Learn the best strategies for balancing walk-in clients with appointments. Maximize revenue while keeping both walk-ins and appointment clients happy.

TattooBizGuide Team · · 8 min read

How to Handle Walk-ins vs Appointments: The Scheduling Strategy That Maximizes Revenue

The walk-in vs. appointment debate is one of those things tattoo artists love to argue about online. “Walk-ins are the lifeblood of a busy shop.” “Walk-ins disrupt your schedule and attract cheap clients.” “Appointment-only is more professional.” “Appointment-only leaves money on the table.”

They’re all partially right. The answer isn’t one or the other — it’s a hybrid system that captures walk-in revenue without disrupting your appointment flow. Let me show you exactly how I set this up at my shop.

The Revenue Math: Why Walk-Ins Matter

Let’s say you’re an appointment-based artist doing 5 sessions a day, 5 days a week.

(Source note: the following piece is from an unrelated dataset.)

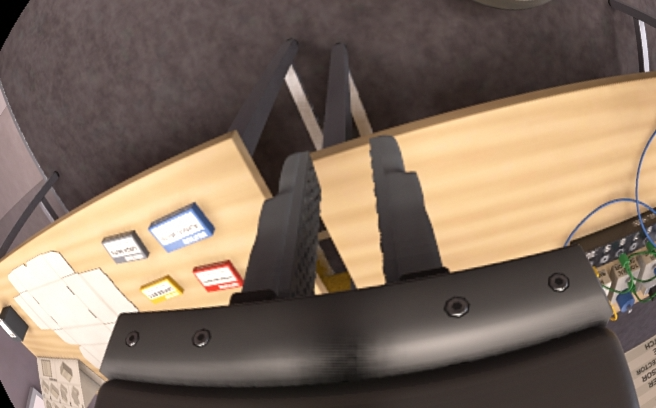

Even with deposits, you’ll have gaps:

  • Cancellations with notice (deposit transfers to new date, but today’s slot is empty)
  • Shorter-than-expected sessions (estimated 3 hours, finished in 2)
  • Buffer time between appointments
  • The occasional no-show despite deposits

These gaps add up to 5-8 hours of empty chair time per week. At $175/hour, that’s $875-1,400/week in lost revenue.

Walk-ins fill these gaps. A walk-in flash piece during a cancellation slot recovers $150-300 that would have been $0.

The Three Walk-In Models

Model 1: Flash-Only Walk-Ins

Walk-ins can only choose from pre-designed flash. No custom work, no consultations.

Why this works:

  • Flash is ready to go — no design time needed
  • Sessions are predictable (small to medium pieces, 30 min to 2 hours)
  • Lower commitment — good for indecisive clients who want ink NOW
  • Drives flash sales and creates urgency
  • Easy for any artist at the shop to execute

How to set it up:

  • Display flash prominently (wall, binder, digital display, or iPad)
  • Price each flash piece clearly (no awkward pricing conversations)
  • Set walk-in hours: “Walk-ins welcome for flash — [days/hours]”
  • First come, first served (or numbered waitlist)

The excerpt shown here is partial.